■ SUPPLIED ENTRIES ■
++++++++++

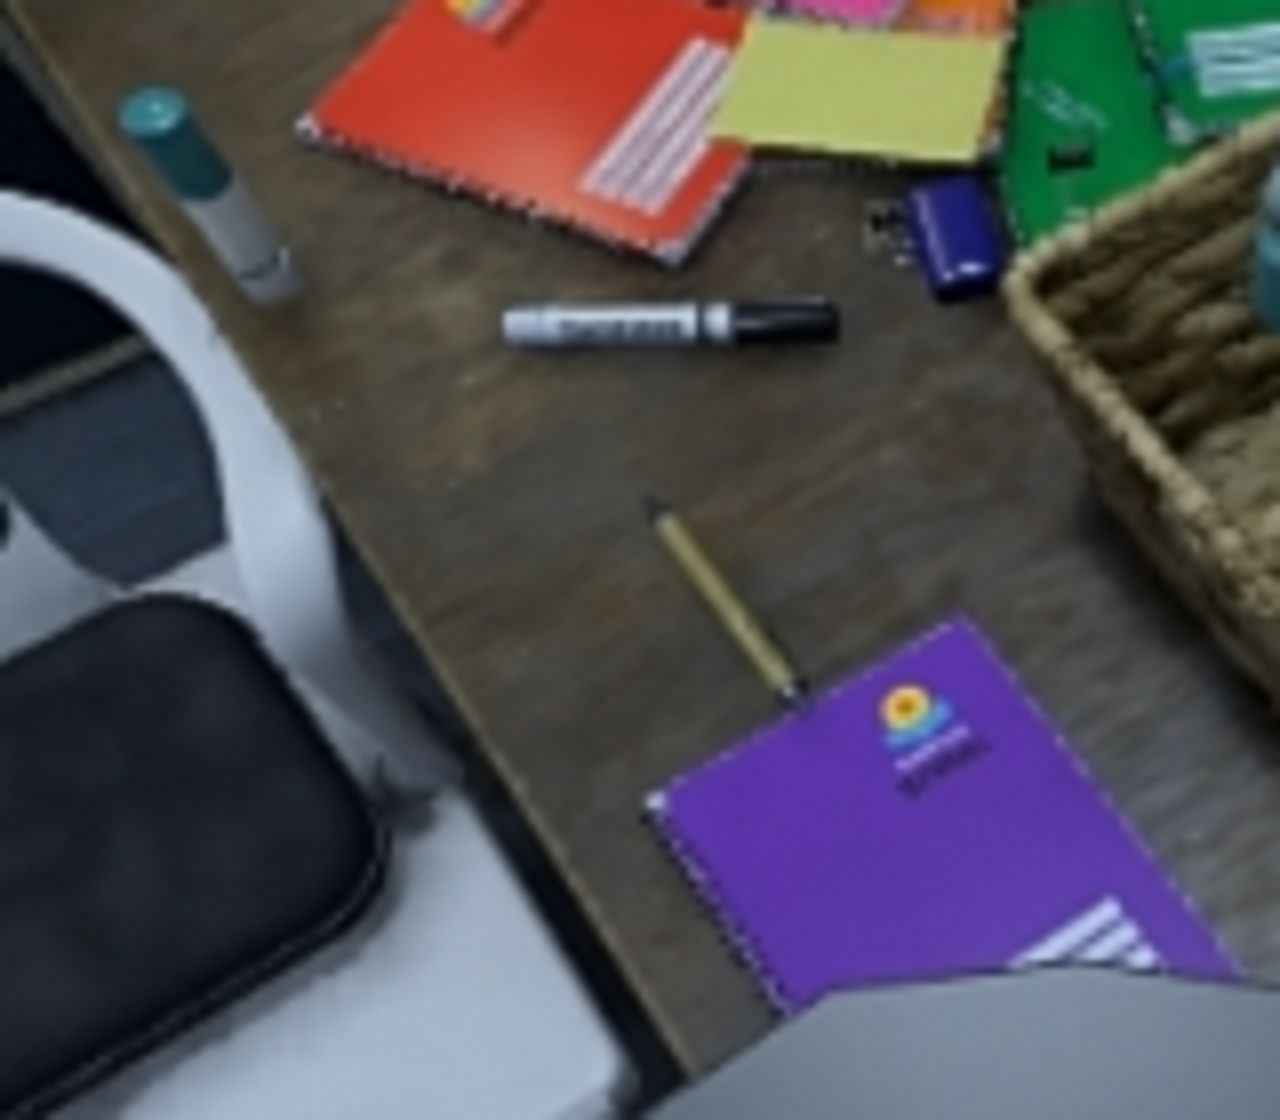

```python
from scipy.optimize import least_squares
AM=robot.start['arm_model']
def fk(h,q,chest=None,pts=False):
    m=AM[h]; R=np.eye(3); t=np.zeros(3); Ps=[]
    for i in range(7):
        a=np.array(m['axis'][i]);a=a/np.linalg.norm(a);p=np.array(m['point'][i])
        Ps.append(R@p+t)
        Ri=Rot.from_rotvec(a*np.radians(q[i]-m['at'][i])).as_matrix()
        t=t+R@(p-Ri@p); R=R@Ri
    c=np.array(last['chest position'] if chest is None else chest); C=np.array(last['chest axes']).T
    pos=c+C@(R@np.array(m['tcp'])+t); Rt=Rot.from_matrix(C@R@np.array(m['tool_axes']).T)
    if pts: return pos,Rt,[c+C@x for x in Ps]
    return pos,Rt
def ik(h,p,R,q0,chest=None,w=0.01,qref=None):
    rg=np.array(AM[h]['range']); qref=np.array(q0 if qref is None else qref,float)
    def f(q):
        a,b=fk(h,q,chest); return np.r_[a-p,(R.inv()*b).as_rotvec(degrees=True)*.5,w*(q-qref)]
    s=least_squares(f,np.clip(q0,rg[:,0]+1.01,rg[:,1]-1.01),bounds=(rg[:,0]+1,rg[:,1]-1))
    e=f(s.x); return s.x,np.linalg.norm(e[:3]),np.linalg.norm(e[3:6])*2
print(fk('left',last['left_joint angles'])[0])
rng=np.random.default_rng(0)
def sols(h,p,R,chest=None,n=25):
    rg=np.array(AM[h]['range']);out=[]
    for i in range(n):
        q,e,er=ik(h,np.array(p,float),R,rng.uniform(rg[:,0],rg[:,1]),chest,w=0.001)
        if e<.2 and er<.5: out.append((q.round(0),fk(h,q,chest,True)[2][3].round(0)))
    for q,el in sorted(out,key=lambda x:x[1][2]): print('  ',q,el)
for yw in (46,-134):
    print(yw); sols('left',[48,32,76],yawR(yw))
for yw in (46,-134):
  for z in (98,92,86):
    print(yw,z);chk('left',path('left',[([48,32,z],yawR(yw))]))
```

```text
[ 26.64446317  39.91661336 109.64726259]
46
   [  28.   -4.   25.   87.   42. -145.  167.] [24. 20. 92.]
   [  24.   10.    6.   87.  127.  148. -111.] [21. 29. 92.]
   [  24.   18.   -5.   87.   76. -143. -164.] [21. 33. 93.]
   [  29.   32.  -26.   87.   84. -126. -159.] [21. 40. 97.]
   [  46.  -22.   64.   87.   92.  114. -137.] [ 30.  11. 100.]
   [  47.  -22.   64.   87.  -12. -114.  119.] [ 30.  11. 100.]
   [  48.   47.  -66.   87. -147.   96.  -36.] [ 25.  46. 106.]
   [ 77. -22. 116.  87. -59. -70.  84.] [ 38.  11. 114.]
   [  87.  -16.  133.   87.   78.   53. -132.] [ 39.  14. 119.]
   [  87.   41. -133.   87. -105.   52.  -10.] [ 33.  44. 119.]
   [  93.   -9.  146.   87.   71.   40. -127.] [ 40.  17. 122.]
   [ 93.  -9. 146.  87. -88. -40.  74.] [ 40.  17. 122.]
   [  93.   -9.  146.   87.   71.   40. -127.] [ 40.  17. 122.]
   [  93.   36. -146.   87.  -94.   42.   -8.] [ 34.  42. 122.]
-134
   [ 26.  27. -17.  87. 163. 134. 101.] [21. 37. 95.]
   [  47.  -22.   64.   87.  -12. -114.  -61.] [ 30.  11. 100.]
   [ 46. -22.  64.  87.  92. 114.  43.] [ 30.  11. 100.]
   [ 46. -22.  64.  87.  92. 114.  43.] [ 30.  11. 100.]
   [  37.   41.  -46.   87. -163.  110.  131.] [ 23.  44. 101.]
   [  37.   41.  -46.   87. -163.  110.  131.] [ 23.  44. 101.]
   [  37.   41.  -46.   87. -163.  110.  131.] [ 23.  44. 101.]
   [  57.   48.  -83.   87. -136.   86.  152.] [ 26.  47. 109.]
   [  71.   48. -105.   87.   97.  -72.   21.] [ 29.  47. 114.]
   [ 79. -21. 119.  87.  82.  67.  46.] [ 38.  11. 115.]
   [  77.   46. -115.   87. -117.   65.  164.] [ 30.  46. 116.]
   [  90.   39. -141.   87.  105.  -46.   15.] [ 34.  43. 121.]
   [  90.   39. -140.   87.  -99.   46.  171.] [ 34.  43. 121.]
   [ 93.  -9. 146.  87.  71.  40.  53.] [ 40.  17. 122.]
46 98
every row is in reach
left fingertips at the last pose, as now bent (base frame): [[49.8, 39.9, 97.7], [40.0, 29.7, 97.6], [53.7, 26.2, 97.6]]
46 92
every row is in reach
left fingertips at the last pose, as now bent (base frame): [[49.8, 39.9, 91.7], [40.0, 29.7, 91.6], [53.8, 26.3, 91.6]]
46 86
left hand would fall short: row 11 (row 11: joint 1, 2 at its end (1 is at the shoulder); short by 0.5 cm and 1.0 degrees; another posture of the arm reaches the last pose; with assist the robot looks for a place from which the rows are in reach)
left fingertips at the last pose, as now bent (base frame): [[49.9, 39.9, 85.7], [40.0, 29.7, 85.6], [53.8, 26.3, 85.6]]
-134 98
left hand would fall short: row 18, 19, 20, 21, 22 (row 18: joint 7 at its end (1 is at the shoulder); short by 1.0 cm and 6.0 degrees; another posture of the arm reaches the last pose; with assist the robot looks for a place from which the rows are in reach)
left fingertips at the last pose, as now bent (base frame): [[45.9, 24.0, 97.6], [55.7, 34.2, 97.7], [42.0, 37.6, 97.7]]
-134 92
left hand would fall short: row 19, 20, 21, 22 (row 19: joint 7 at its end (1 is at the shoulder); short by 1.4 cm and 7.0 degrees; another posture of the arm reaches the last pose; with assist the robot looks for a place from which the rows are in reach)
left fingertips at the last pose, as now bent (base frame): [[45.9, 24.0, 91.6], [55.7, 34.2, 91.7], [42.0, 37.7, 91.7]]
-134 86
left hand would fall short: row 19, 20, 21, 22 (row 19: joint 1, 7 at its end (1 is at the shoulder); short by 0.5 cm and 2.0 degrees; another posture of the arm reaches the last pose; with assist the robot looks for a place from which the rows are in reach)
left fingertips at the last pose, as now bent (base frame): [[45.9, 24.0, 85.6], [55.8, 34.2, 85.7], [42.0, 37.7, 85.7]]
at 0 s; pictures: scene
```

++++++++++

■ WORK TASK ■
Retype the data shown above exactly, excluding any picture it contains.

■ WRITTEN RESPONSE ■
```python
from scipy.optimize import least_squares
AM=robot.start['arm_model']
def fk(h,q,chest=None,pts=False):
    m=AM[h]; R=np.eye(3); t=np.zeros(3); Ps=[]
    for i in range(7):
        a=np.array(m['axis'][i]);a=a/np.linalg.norm(a);p=np.array(m['point'][i])
        Ps.append(R@p+t)
        Ri=Rot.from_rotvec(a*np.radians(q[i]-m['at'][i])).as_matrix()
        t=t+R@(p-Ri@p); R=R@Ri
    c=np.array(last['chest position'] if chest is None else chest); C=np.array(last['chest axes']).T
    pos=c+C@(R@np.array(m['tcp'])+t); Rt=Rot.from_matrix(C@R@np.array(m['tool_axes']).T)
    if pts: return pos,Rt,[c+C@x for x in Ps]
    return pos,Rt
def ik(h,p,R,q0,chest=None,w=0.01,qref=None):
    rg=np.array(AM[h]['range']); qref=np.array(q0 if qref is None else qref,float)
    def f(q):
        a,b=fk(h,q,chest); return np.r_[a-p,(R.inv()*b).as_rotvec(degrees=True)*.5,w*(q-qref)]
    s=least_squares(f,np.clip(q0,rg[:,0]+1.01,rg[:,1]-1.01),bounds=(rg[:,0]+1,rg[:,1]-1))
    e=f(s.x); return s.x,np.linalg.norm(e[:3]),np.linalg.norm(e[3:6])*2
print(fk('left',last['left_joint angles'])[0])
rng=np.random.default_rng(0)
def sols(h,p,R,chest=None,n=25):
    rg=np.array(AM[h]['range']);out=[]
    for i in range(n):
        q,e,er=ik(h,np.array(p,float),R,rng.uniform(rg[:,0],rg[:,1]),chest,w=0.001)
        if e<.2 and er<.5: out.append((q.round(0),fk(h,q,chest,True)[2][3].round(0)))
    for q,el in sorted(out,key=lambda x:x[1][2]): print('  ',q,el)
for yw in (46,-134):
    print(yw); sols('left',[48,32,76],yawR(yw))
for yw in (46,-134):
  for z in (98,92,86):
    print(yw,z);chk('left',path('left',[([48,32,z],yawR(yw))]))
```

```text
[ 26.64446317  39.91661336 109.64726259]
46
   [  28.   -4.   25.   87.   42. -145.  167.] [24. 20. 92.]
   [  24.   10.    6.   87.  127.  148. -111.] [21. 29. 92.]
   [  24.   18.   -5.   87.   76. -143. -164.] [21. 33. 93.]
   [  29.   32.  -26.   87.   84. -126. -159.] [21. 40. 97.]
   [  46.  -22.   64.   87.   92.  114. -137.] [ 30.  11. 100.]
   [  47.  -22.   64.   87.  -12. -114.  119.] [ 30.  11. 100.]
   [  48.   47.  -66.   87. -147.   96.  -36.] [ 25.  46. 106.]
   [ 77. -22. 116.  87. -59. -70.  84.] [ 38.  11. 114.]
   [  87.  -16.  133.   87.   78.   53. -132.] [ 39.  14. 119.]
   [  87.   41. -133.   87. -105.   52.  -10.] [ 33.  44. 119.]
   [  93.   -9.  146.   87.   71.   40. -127.] [ 40.  17. 122.]
   [ 93.  -9. 146.  87. -88. -40.  74.] [ 40.  17. 122.]
   [  93.   -9.  146.   87.   71.   40. -127.] [ 40.  17. 122.]
   [  93.   36. -146.   87.  -94.   42.   -8.] [ 34.  42. 122.]
-134
   [ 26.  27. -17.  87. 163. 134. 101.] [21. 37. 95.]
   [  47.  -22.   64.   87.  -12. -114.  -61.] [ 30.  11. 100.]
   [ 46. -22.  64.  87.  92. 114.  43.] [ 30.  11. 100.]
   [ 46. -22.  64.  87.  92. 114.  43.] [ 30.  11. 100.]
   [  37.   41.  -46.   87. -163.  110.  131.] [ 23.  44. 101.]
   [  37.   41.  -46.   87. -163.  110.  131.] [ 23.  44. 101.]
   [  37.   41.  -46.   87. -163.  110.  131.] [ 23.  44. 101.]
   [  57.   48.  -83.   87. -136.   86.  152.] [ 26.  47. 109.]
   [  71.   48. -105.   87.   97.  -72.   21.] [ 29.  47. 114.]
   [ 79. -21. 119.  87.  82.  67.  46.] [ 38.  11. 115.]
   [  77.   46. -115.   87. -117.   65.  164.] [ 30.  46. 116.]
   [  90.   39. -141.   87.  105.  -46.   15.] [ 34.  43. 121.]
   [  90.   39. -140.   87.  -99.   46.  171.] [ 34.  43. 121.]
   [ 93.  -9. 146.  87.  71.  40.  53.] [ 40.  17. 122.]
46 98
every row is in reach
left fingertips at the last pose, as now bent (base frame): [[49.8, 39.9, 97.7], [40.0, 29.7, 97.6], [53.7, 26.2, 97.6]]
46 92
every row is in reach
left fingertips at the last pose, as now bent (base frame): [[49.8, 39.9, 91.7], [40.0, 29.7, 91.6], [53.8, 26.3, 91.6]]
46 86
left hand would fall short: row 11 (row 11: joint 1, 2 at its end (1 is at the shoulder); short by 0.5 cm and 1.0 degrees; another posture of the arm reaches the last pose; with assist the robot looks for a place from which the rows are in reach)
left fingertips at the last pose, as now bent (base frame): [[49.9, 39.9, 85.7], [40.0, 29.7, 85.6], [53.8, 26.3, 85.6]]
-134 98
left hand would fall short: row 18, 19, 20, 21, 22 (row 18: joint 7 at its end (1 is at the shoulder); short by 1.0 cm and 6.0 degrees; another posture of the arm reaches the last pose; with assist the robot looks for a place from which the rows are in reach)
left fingertips at the last pose, as now bent (base frame): [[45.9, 24.0, 97.6], [55.7, 34.2, 97.7], [42.0, 37.6, 97.7]]
-134 92
left hand would fall short: row 19, 20, 21, 22 (row 19: joint 7 at its end (1 is at the shoulder); short by 1.4 cm and 7.0 degrees; another posture of the arm reaches the last pose; with assist the robot looks for a place from which the rows are in reach)
left fingertips at the last pose, as now bent (base frame): [[45.9, 24.0, 91.6], [55.7, 34.2, 91.7], [42.0, 37.7, 91.7]]
-134 86
left hand would fall short: row 19, 20, 21, 22 (row 19: joint 1, 7 at its end (1 is at the shoulder); short by 0.5 cm and 2.0 degrees; another posture of the arm reaches the last pose; with assist the robot looks for a place from which the rows are in reach)
left fingertips at the last pose, as now bent (base frame): [[45.9, 24.0, 85.6], [55.8, 34.2, 85.7], [42.0, 37.7, 85.7]]
at 0 s; pictures: scene
```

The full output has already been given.